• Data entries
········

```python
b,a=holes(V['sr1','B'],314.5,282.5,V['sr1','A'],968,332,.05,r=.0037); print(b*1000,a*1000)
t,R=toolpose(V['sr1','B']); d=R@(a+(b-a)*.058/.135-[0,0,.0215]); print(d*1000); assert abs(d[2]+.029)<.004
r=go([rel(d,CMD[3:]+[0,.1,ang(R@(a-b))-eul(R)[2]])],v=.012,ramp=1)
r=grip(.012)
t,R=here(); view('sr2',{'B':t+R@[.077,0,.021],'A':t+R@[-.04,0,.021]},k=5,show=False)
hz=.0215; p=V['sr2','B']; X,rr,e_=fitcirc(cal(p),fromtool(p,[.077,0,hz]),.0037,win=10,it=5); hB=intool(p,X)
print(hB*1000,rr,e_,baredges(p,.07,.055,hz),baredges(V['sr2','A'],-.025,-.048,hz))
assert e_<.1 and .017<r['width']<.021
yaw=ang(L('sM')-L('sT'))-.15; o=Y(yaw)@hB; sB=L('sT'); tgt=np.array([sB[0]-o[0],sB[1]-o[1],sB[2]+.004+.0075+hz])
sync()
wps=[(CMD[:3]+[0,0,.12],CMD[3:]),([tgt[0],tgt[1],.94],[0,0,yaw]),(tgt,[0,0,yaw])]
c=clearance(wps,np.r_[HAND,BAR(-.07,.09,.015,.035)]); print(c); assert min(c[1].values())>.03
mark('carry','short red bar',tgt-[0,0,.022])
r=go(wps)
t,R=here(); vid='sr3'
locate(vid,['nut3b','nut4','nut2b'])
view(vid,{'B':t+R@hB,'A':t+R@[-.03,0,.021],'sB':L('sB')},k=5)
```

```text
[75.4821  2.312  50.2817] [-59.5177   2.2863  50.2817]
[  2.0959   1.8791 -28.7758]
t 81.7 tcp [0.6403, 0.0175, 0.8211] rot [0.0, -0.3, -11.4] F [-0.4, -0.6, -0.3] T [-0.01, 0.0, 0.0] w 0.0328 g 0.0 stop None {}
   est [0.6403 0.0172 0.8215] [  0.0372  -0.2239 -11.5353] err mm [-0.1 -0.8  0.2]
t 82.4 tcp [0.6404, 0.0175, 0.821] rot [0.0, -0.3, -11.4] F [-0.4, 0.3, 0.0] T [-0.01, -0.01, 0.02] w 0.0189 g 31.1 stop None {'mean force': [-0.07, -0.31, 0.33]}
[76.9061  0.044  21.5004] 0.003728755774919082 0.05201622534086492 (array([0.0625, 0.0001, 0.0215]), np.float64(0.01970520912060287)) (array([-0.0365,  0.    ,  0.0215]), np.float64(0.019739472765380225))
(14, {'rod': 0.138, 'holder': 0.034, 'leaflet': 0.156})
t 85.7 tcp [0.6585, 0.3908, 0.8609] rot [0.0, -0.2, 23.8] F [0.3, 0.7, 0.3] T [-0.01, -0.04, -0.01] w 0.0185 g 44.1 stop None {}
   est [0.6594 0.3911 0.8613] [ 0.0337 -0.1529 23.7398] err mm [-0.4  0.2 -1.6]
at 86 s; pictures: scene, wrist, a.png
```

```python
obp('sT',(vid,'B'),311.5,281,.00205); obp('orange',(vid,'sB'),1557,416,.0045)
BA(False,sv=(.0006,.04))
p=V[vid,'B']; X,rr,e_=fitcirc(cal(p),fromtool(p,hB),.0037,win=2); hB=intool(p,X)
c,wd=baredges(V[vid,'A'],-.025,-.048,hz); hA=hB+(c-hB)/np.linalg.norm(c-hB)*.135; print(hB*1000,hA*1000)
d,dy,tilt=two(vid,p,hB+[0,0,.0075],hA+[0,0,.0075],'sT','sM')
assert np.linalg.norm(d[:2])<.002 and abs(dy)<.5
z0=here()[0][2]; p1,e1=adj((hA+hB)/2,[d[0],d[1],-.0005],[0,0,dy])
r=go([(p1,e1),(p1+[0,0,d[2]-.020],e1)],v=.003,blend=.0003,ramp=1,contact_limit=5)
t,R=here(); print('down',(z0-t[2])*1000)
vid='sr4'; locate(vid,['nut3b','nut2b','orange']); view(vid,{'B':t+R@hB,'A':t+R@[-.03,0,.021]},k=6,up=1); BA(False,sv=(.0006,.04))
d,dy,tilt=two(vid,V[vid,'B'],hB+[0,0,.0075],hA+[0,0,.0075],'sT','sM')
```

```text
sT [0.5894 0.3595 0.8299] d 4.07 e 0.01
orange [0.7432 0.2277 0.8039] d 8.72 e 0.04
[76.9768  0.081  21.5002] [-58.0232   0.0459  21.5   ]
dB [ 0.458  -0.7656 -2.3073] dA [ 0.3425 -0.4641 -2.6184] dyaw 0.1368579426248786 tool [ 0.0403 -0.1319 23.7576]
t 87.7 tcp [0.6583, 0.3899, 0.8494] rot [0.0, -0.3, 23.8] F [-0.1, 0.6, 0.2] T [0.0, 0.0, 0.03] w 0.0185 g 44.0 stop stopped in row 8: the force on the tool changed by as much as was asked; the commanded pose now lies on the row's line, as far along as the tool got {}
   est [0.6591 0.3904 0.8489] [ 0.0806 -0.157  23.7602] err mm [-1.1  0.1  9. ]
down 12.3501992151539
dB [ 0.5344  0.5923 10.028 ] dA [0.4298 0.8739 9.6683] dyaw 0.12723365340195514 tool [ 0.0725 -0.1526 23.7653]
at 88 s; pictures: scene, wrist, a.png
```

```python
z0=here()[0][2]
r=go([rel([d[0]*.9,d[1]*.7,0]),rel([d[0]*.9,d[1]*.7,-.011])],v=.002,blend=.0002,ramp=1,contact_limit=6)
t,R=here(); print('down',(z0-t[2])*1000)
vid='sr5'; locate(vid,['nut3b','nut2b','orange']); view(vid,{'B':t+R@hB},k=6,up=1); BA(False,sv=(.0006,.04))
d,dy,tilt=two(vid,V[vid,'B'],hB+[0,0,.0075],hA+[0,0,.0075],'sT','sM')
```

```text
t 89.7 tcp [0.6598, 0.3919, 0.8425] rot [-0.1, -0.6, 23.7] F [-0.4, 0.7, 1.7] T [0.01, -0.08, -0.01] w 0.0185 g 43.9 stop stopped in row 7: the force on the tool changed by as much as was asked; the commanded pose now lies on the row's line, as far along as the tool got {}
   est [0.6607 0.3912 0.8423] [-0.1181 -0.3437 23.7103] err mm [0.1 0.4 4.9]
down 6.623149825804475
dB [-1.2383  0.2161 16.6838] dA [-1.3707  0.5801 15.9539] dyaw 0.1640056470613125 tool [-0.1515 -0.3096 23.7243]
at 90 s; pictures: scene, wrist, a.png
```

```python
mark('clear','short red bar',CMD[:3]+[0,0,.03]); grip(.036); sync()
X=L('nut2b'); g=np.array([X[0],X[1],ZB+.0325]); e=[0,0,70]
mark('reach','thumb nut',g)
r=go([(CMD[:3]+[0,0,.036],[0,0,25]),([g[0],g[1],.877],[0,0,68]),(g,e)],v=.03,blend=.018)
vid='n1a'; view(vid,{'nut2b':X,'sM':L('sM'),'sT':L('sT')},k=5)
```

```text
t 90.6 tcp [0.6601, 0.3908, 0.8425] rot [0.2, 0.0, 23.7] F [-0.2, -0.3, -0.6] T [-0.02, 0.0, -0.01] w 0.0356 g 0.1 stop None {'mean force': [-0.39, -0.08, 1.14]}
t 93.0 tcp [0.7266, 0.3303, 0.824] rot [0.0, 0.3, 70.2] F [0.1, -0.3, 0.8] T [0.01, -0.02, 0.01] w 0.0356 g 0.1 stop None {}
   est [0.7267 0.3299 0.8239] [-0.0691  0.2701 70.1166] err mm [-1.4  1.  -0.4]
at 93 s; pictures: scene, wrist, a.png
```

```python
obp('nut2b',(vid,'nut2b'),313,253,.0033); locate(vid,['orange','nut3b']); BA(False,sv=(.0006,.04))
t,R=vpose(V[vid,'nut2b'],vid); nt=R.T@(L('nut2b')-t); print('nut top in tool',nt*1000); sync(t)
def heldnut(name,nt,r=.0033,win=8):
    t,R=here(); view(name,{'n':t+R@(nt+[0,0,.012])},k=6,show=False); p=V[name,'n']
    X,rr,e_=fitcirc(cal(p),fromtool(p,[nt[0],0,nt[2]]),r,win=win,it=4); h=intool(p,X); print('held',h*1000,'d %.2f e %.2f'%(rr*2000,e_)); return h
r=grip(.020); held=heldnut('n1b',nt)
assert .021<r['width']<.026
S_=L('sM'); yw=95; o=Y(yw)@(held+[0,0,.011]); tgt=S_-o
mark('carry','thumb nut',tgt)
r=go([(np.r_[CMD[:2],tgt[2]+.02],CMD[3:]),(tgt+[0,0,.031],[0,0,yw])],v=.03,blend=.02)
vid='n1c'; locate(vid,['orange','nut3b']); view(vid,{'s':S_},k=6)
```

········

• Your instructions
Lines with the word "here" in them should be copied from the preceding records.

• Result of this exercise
t,R=here(); view('sr2',{'B':t+R@[.077,0,.021],'A':t+R@[-.04,0,.021]},k=5,show=False)
t,R=here(); vid='sr3'
z0=here()[0][2]; p1,e1=adj((hA+hB)/2,[d[0],d[1],-.0005],[0,0,dy])
t,R=here(); print('down',(z0-t[2])*1000)
z0=here()[0][2]
t,R=here(); print('down',(z0-t[2])*1000)
    t,R=here(); view(name,{'n':t+R@(nt+[0,0,.012])},k=6,show=False); p=V[name,'n']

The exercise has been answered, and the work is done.